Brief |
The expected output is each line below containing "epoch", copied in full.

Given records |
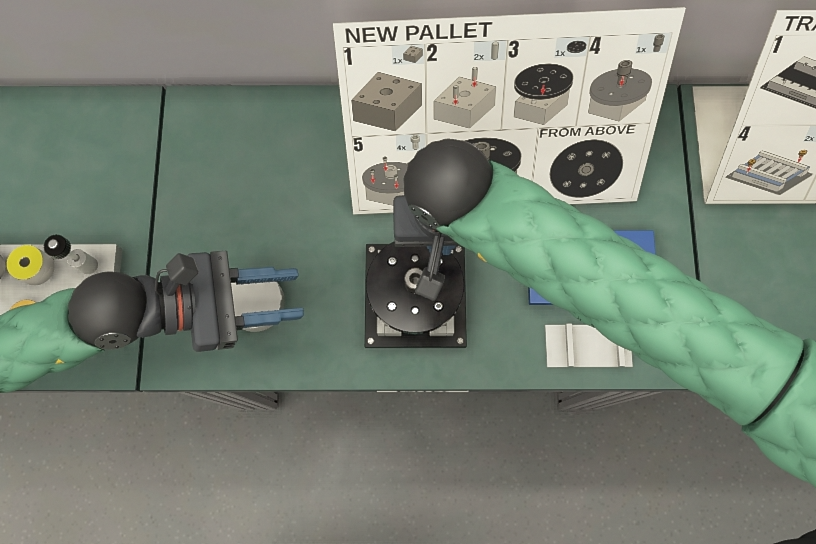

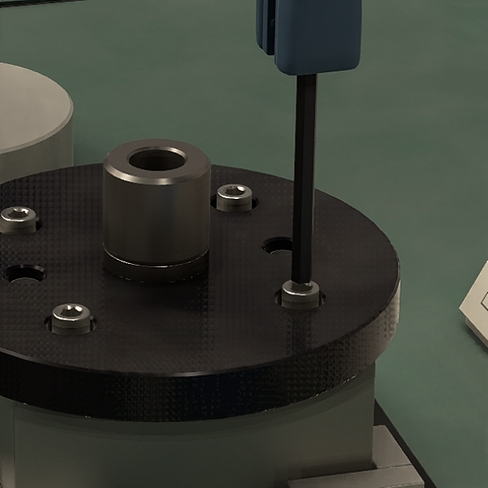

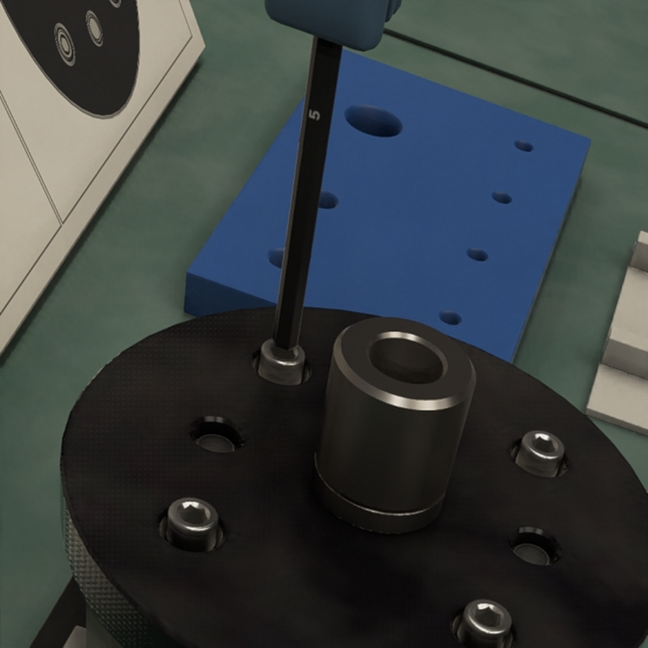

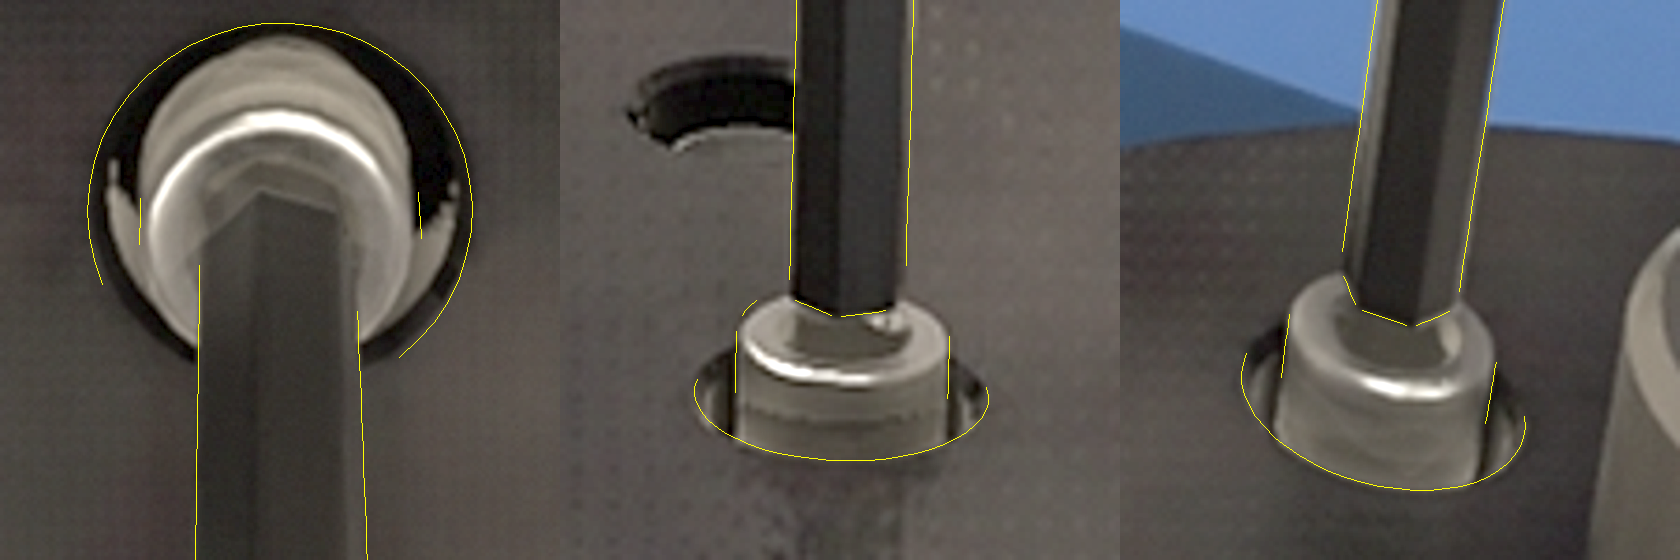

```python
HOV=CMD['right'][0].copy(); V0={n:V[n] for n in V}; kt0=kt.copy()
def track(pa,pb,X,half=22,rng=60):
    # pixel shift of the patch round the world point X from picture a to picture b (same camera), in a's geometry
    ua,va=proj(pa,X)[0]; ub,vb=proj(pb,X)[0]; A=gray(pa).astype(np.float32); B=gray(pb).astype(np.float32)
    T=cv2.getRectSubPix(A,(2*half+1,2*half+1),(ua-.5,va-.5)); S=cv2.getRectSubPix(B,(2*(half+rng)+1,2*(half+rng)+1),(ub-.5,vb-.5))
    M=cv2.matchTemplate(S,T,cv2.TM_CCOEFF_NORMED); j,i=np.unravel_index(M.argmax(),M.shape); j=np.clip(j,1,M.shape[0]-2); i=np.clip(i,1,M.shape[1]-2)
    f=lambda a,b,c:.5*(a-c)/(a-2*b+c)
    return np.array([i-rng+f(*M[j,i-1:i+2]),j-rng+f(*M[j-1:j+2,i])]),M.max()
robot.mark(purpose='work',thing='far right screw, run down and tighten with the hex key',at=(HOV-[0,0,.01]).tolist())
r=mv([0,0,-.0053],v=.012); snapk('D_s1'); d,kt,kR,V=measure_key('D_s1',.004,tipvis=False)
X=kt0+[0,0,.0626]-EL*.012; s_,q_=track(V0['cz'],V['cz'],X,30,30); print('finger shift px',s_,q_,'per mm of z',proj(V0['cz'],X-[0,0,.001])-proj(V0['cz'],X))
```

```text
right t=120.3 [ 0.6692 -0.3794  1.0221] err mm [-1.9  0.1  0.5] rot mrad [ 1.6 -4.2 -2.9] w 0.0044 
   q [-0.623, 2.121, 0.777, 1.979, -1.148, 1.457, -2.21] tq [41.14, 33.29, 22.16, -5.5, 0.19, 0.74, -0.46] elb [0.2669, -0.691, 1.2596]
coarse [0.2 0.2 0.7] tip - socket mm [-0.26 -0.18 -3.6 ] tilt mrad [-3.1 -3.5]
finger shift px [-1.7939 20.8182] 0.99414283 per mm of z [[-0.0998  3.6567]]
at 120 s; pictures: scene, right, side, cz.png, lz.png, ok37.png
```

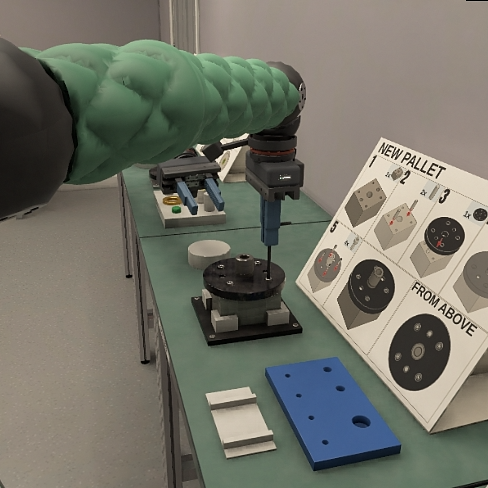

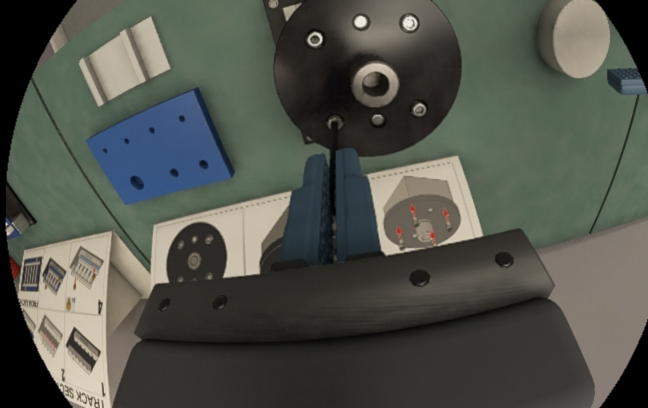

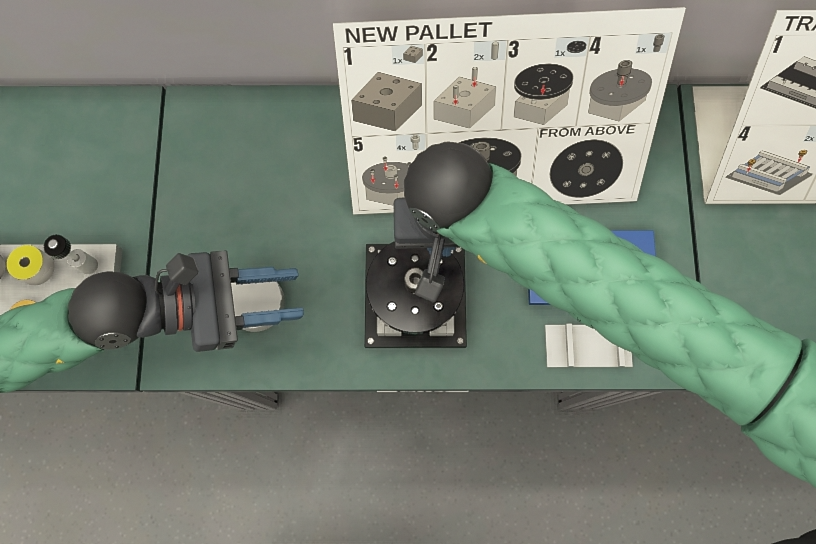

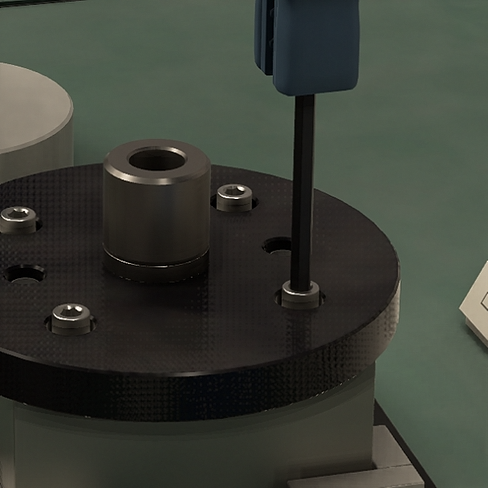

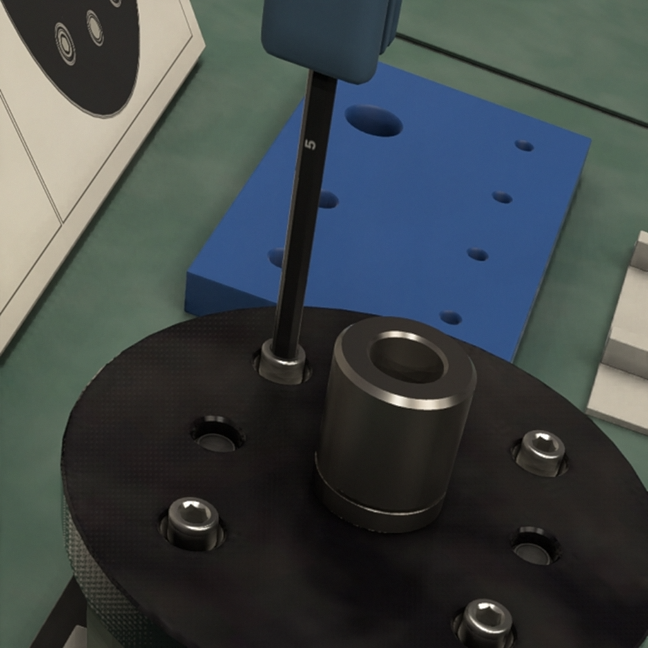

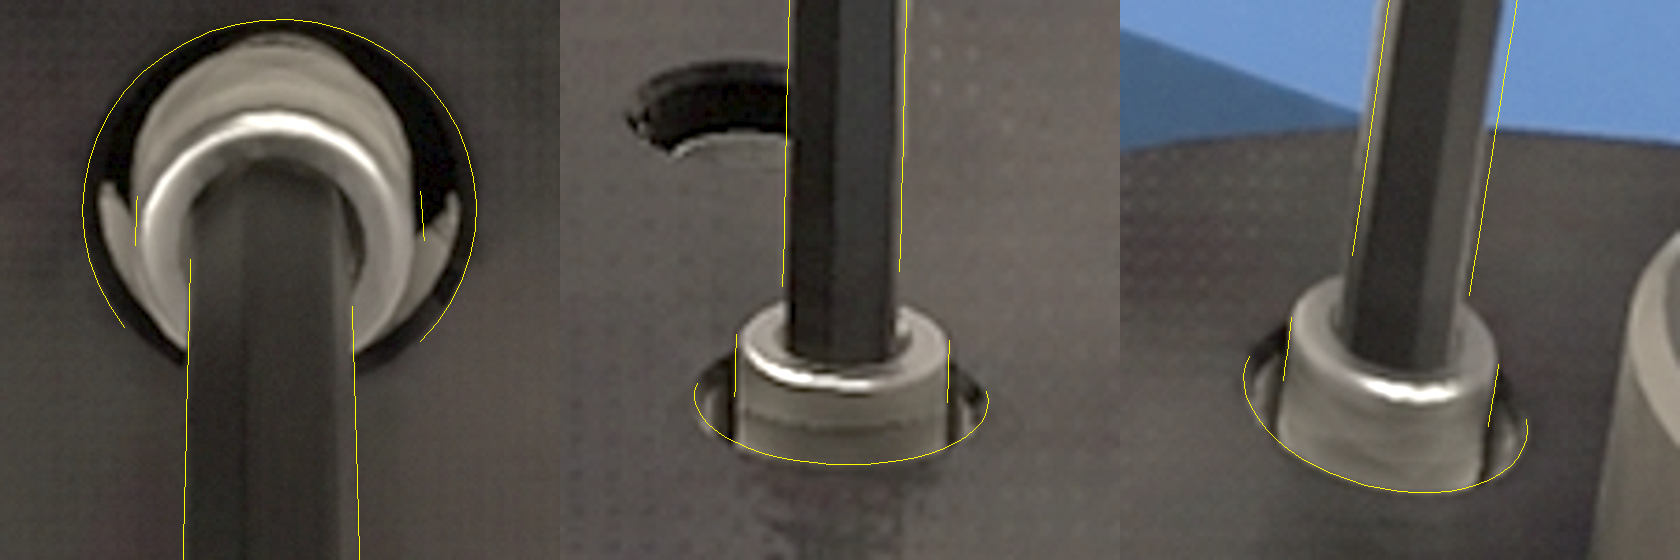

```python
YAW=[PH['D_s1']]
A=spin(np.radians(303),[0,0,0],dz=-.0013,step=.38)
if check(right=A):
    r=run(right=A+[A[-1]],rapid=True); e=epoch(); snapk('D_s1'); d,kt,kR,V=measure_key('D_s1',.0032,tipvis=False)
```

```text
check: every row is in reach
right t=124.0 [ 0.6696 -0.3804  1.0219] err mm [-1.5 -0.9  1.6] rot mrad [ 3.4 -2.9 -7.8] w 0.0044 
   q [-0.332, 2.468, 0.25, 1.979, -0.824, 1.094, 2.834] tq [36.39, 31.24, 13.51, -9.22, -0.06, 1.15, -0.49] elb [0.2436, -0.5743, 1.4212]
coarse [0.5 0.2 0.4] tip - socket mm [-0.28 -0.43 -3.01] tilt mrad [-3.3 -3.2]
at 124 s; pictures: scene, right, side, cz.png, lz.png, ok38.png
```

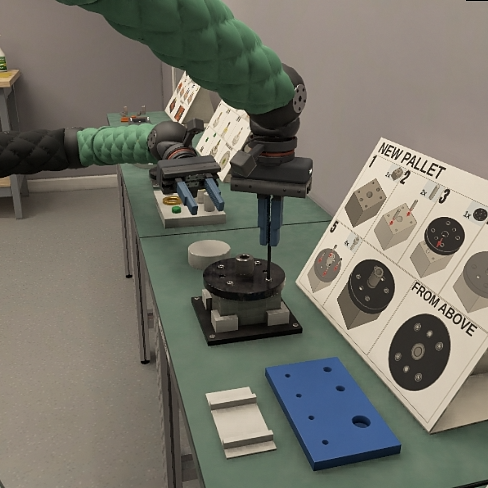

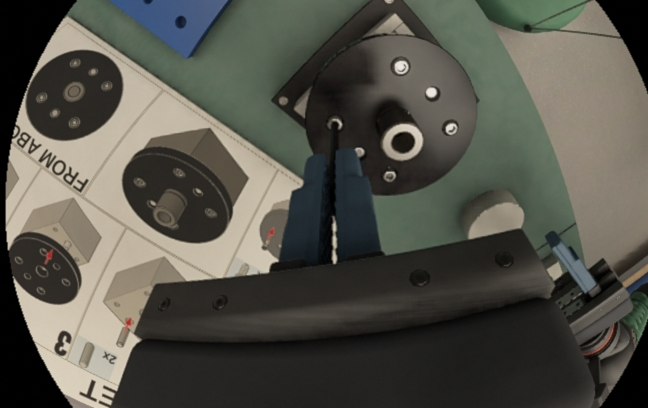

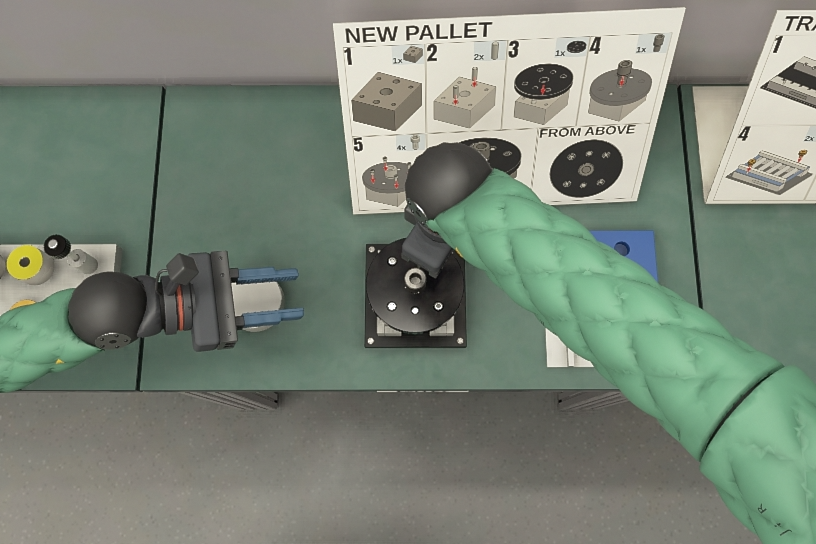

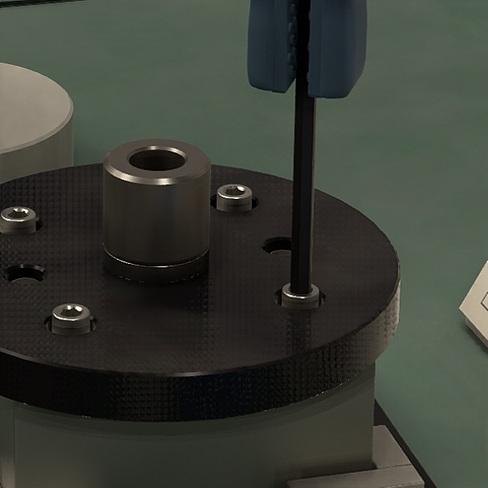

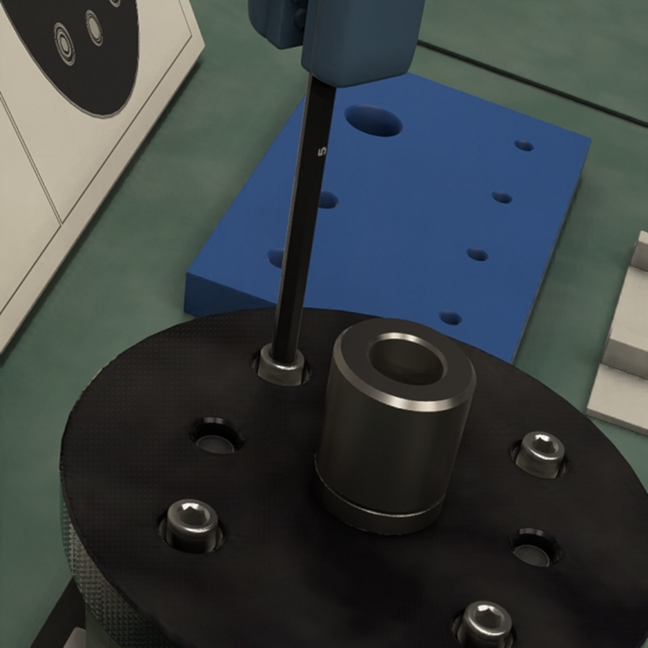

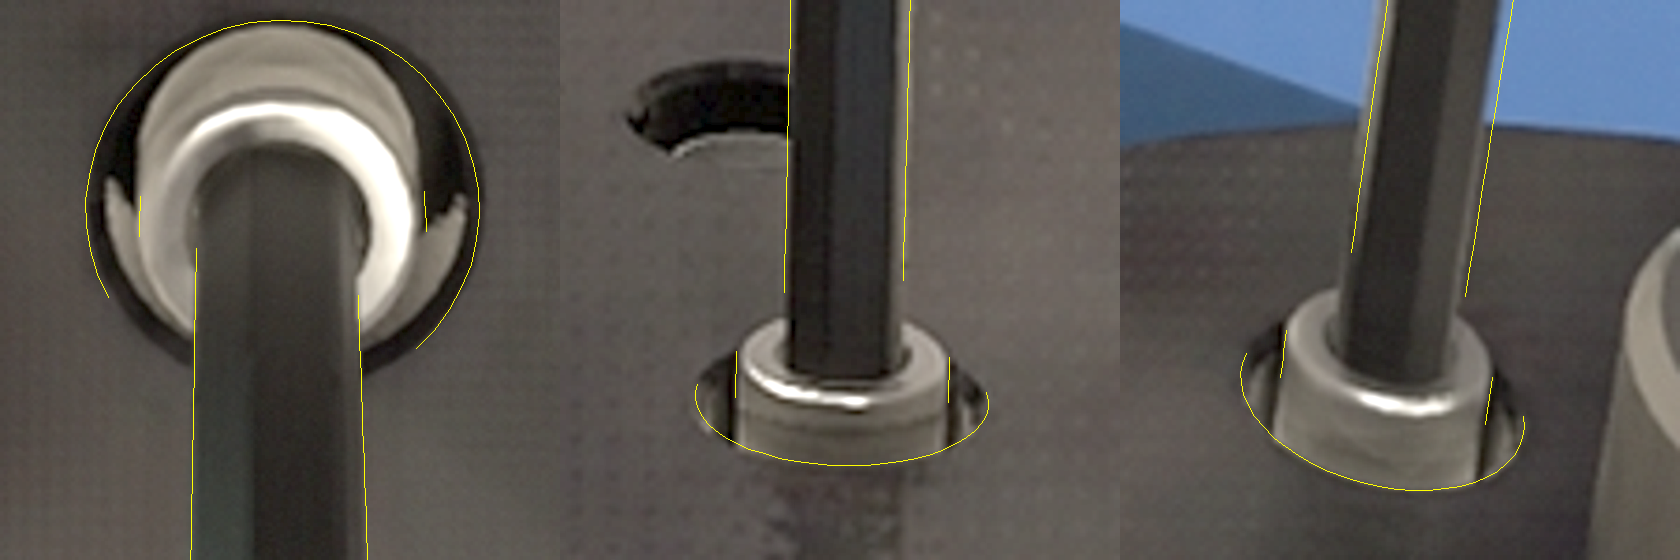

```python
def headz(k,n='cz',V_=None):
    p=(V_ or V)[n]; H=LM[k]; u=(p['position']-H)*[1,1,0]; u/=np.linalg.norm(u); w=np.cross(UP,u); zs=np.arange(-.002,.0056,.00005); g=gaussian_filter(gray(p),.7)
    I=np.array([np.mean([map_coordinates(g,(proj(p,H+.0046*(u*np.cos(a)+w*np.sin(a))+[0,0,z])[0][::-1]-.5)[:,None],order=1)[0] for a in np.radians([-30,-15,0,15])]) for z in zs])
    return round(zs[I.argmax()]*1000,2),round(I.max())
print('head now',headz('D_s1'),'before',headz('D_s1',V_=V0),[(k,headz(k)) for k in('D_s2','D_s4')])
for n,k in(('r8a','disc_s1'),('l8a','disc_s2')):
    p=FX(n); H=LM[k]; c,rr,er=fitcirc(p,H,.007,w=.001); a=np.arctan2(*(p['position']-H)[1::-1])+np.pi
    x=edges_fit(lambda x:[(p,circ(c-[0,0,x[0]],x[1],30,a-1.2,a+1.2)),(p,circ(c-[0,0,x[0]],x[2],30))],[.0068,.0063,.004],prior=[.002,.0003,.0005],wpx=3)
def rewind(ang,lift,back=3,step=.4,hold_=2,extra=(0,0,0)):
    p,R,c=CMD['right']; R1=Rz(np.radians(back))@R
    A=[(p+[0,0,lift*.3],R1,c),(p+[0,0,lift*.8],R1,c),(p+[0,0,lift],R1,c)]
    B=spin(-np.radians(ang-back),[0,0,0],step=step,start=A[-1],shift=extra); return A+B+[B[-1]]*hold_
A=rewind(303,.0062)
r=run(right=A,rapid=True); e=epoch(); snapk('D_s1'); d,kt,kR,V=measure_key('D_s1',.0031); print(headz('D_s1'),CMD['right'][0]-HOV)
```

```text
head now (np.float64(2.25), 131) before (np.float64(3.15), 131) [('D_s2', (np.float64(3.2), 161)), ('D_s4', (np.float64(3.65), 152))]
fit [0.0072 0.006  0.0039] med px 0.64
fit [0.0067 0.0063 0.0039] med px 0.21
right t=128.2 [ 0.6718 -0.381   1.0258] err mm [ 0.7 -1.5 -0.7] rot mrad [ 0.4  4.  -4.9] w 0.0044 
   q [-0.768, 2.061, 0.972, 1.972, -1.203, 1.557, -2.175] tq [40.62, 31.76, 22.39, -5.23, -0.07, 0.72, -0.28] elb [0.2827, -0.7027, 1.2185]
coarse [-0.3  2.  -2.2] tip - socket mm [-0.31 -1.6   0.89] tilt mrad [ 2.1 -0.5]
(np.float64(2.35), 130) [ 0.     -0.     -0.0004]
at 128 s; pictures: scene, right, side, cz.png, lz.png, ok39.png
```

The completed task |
    r=run(right=A+[A[-1]],rapid=True); e=epoch(); snapk('D_s1'); d,kt,kR,V=measure_key('D_s1',.0032,tipvis=False)
r=run(right=A,rapid=True); e=epoch(); snapk('D_s1'); d,kt,kR,V=measure_key('D_s1',.0031); print(headz('D_s1'),CMD['right'][0]-HOV)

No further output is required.